Hermione Luck / Chief Columnist
Obesity
April 10, 2020

The Covid crisis has certainly put us back on our heels. Coming into Fall when we’ll begin the migration indoors, we look straight ahead at the specter of winter. The people in the know tell us that this will result in a surge of Covid cases.
We’re being told, by the end of the year, more than 100,000,000 people will have been infected worldwide, and that this almost inconceivable toll most likely will be under-estimated. Of those infected, more than 2,000,000 people will have died, and they say that a quarter of that total will be Americans. It just keeps on coming, doesn’t it? American exceptionalism – We’re Number One!
And just to cheer us up, these same experts tell us that all those horrific statistics could eventually triple before we get a handle on this thing. Meanwhile, back at the White House, our president questions if we can shoot sunlight into our veins to arrest the disease. You can’t make this stuff up.
There are rumors of vaccines of course, but none in sight. There are also conspiracy theories that Covid is a hoax, sort of like the school massacres at Sandy Hook and Parkland. Interesting how the concept of evil finds its comfort zone on both sides of the coin.
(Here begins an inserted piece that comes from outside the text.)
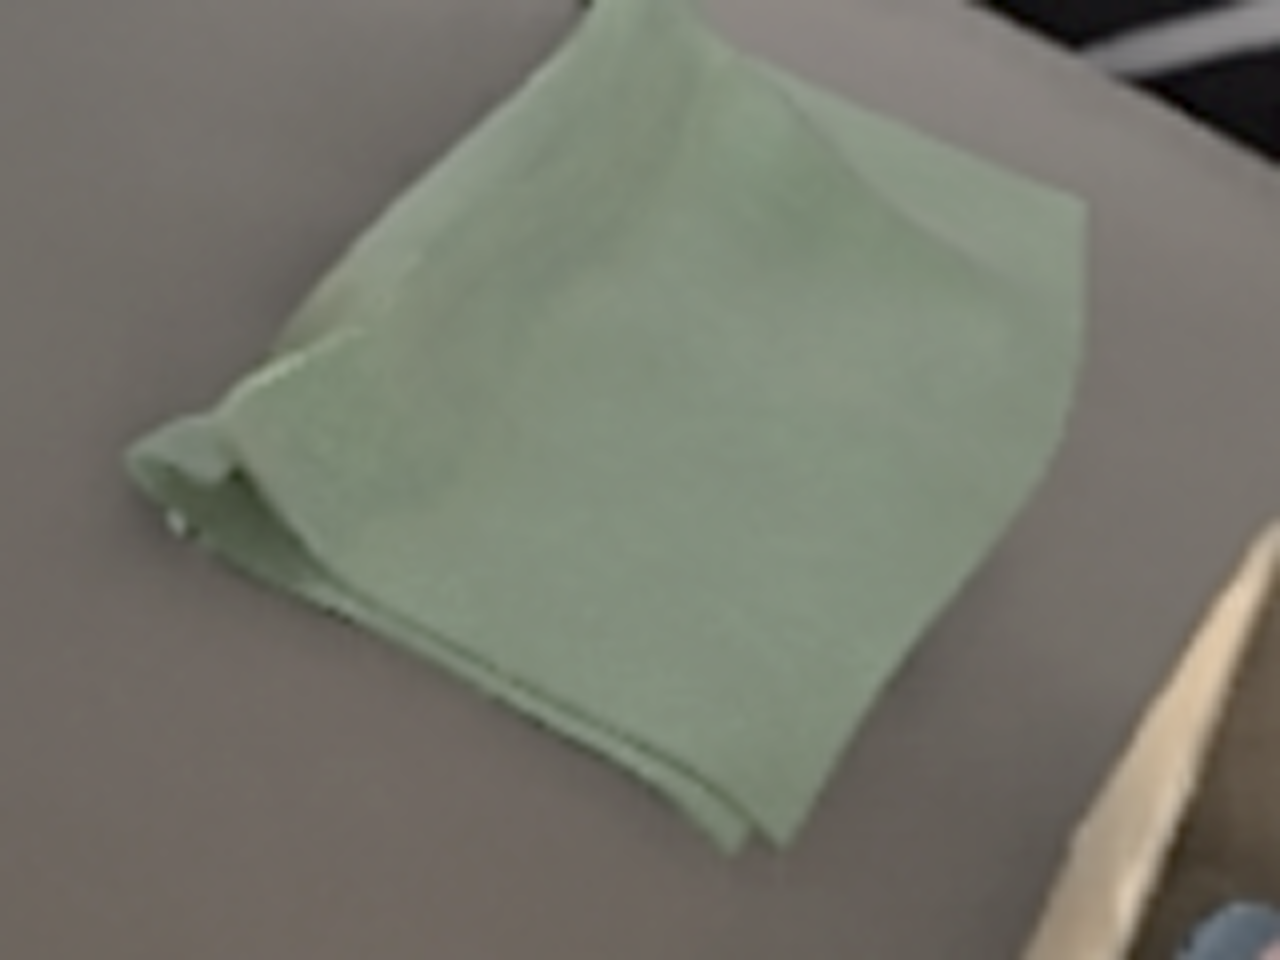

In its wake, conspiracists believing they are defending themselves from evil, determined not to wear masks, essentially asking the rest of the world to bend over so they can wave the flag before shoving the flagpole up our behinds.
We have to take this pandemic seriously right now if we are to prevent a worst-case scenario. But what about a year from now in 2021? What about after the vaccine has been discovered?
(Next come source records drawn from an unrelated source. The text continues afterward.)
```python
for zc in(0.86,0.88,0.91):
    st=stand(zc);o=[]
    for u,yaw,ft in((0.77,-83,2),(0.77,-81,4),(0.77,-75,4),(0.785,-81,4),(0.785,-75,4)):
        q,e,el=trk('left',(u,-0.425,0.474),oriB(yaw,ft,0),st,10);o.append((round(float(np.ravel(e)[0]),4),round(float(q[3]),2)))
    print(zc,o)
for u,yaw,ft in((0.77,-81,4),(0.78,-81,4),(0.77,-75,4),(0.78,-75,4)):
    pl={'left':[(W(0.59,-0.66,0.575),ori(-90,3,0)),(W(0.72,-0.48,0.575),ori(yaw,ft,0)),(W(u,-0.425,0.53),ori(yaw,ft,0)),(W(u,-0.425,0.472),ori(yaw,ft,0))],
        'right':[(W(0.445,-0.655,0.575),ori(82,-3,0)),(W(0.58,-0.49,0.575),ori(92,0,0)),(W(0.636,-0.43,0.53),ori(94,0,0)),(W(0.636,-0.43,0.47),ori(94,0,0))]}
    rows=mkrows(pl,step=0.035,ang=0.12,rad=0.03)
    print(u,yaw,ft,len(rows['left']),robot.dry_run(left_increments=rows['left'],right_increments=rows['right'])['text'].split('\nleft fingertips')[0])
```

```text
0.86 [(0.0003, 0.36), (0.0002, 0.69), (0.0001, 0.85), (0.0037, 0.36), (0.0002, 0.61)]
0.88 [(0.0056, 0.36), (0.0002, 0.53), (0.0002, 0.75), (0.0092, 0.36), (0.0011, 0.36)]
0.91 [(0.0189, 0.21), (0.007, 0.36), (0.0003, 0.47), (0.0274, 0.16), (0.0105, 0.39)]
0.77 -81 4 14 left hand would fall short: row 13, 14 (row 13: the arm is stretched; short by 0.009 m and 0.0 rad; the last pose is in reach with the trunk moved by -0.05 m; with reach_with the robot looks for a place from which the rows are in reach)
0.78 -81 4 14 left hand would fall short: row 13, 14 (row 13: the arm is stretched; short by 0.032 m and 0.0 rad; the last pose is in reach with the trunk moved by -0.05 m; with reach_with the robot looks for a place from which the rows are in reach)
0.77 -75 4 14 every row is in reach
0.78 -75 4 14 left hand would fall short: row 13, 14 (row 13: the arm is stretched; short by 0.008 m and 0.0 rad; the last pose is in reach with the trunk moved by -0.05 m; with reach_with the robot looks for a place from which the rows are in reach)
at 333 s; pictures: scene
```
What about when everyone returns to their jobs, or at least locates the jobs that are left over? What will we do to prevent another pandemic in the future? Can we learn from our mistakes, or are we destined to repeat them?

I have an idea … let’s take a deep dive into one especially vulnerable group of people who die from Covid. I’m talking about rampant obesity and its role in the death totals of the pandemic. There are no official figures yet, but so far it looks like once you factor out the senior citizens, and then the people with underlying diseases, you come to obesity as a primary Covid vulnerability.
- And who is most likely to be obese? The poor.
- And why are they likely to be obese?
- It’s not that they have sh*t for brains,
- it’s that they eat sh*t for food.
- What can we do about it?
- Let’s start with the history of SNAP,
- the Supplemental Nutrition Assistance Program.
- In the 1940’s, the first legacy food policies were directed at the problem that 40% of military recruits were malnourished and underweight.
Government subsidies addressed this incidence of malnourishment with a sense of purpose and self-preservation by creating The National School Lunch Program and general assistance programs such as food stamps. Unfortunately, this well-meaning effort gave birth to the mass production of highly processed, carbohydrate-oriented convenient food products bringing with it the American birth of caloric obesity.
The American diet thus began its pendulum swing, flipping from undernourished to overfed, from labor-intensive whole foods to hollow food products that needed little preparation or cooking time. And here we are – out of shape, stomachs bulging, behinds taking up two parking spaces, huffing and puffing running after a bag of Cheetos.
Military America is now in a worse recruit situation than in the 40’s. In 2018, a council of retired admirals and generals discovered that 71% of young people between the ages of 17 and 24 did not qualify for military service, and obesity was a primary cause.
You ask what can we do – subsidize food stamps so the poor can shop at Whole Foods? Educate the young as to how a dead-end mortality rate occupies the dark side of obesity? Stop dropping bombs on the rest of the world using the money to drop healthy recipes on the rest of America?
Sure, there a lot of ha-ha’s making the rounds, but one thing is clear – America is eating itself into oblivion. The question is, do we really care?